The tax efficient growth and attribution rules of life insurance, combined with a long time horizon, allows parents and grandparents to build a substantial nest egg that can be used by their children or grandchildren when it comes time for them to retire.

Life insurance is also an effective way to supplement education savings. The tax protection of Registered Education Savings Plans (RESPs) tops out at $50,000, so participating life insurance is another tool parents can use to top up tax-preferred education savings plans.

Participating insurance for children offers all the stability, tax and investment advantages as does insurance on an adult life. And product options such as guaranteed insurability options or policy loans create flexibility for your child’s future planning.

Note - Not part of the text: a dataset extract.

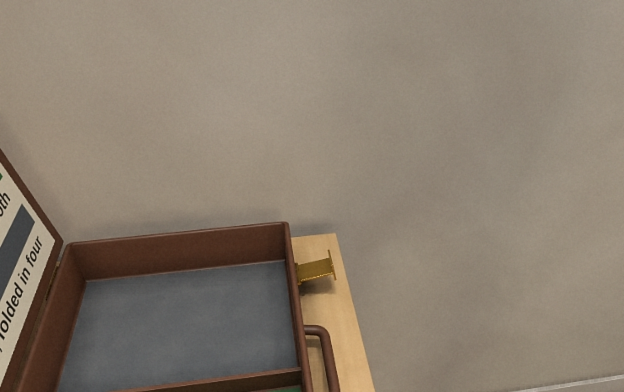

On its face, purchasing life insurance for a child may seem unusual. But when surveying tax-efficient options to pass down wealth to the next generation, life insurance for children can be a unique gift that can have significant long-term investment and insurance benefits

Life Insurance for Children vs. In-Trust-For Investment (Informal) vs. RESP

Life Insurance for Children vs. In-Trust-For Investment (Informal) vs. RESP table

Who owns and controls the policy (including the death benefit and cash value)?

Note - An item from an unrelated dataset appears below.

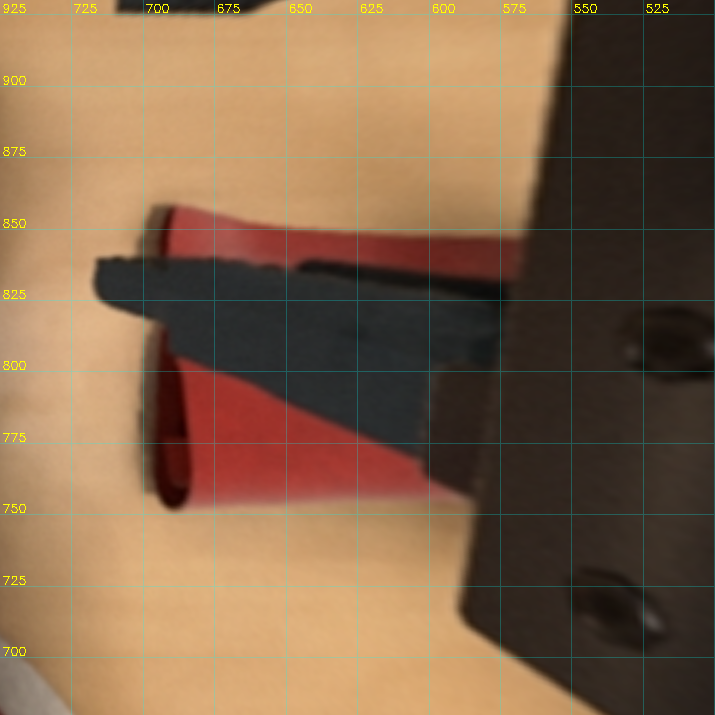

Parents can apply for a child’s life insurance policy as its owner and name the child as the insured. The owner can control all aspects of the policy. The policy owner names a beneficiary for the policy’s death benefit, which can be the same as the owner or different. A grandparent policy owner may choose to name the parents as the beneficiaries, for example. Ownership of a policy can be eventually transferred to a child, or named as a contingent owner where policy ownership is transferred to the child at the death of the parent.

What are common options with insurance on children?

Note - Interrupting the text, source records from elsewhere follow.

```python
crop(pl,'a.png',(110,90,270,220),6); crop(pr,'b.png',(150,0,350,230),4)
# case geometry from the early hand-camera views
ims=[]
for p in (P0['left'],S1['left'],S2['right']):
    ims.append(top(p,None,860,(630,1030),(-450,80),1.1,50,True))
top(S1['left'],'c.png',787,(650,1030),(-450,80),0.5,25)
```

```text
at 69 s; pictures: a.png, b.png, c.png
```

A great feature of life insurance on children is that it can provide a guaranteed foundation for your child to add more insurance later in life – no matter how their health status changes. A guaranteed insurability rider (GIR) allows the life insured to purchase additional insurance on specified option dates without providing additional medical evidence of insurability. The additional insurance may be any type of permanent individual life insurance and premiums are based on the same class of risk as the basic policy. Your child may also be able to use the insurance policy as a source of cash – subject to your approval as policy owner. By using policy loans or collateral loans from third party lenders, the insurance policy can function as a quick source of tax-free cash. So, through the insurance policy you’d have a readymade place to access tax-free cash if you want to help your child with university expenses or a down payment on a home.

Will medical underwriting be invasive?

For children, the underwriting process is simple. Usually, only a short medical questionnaire is required.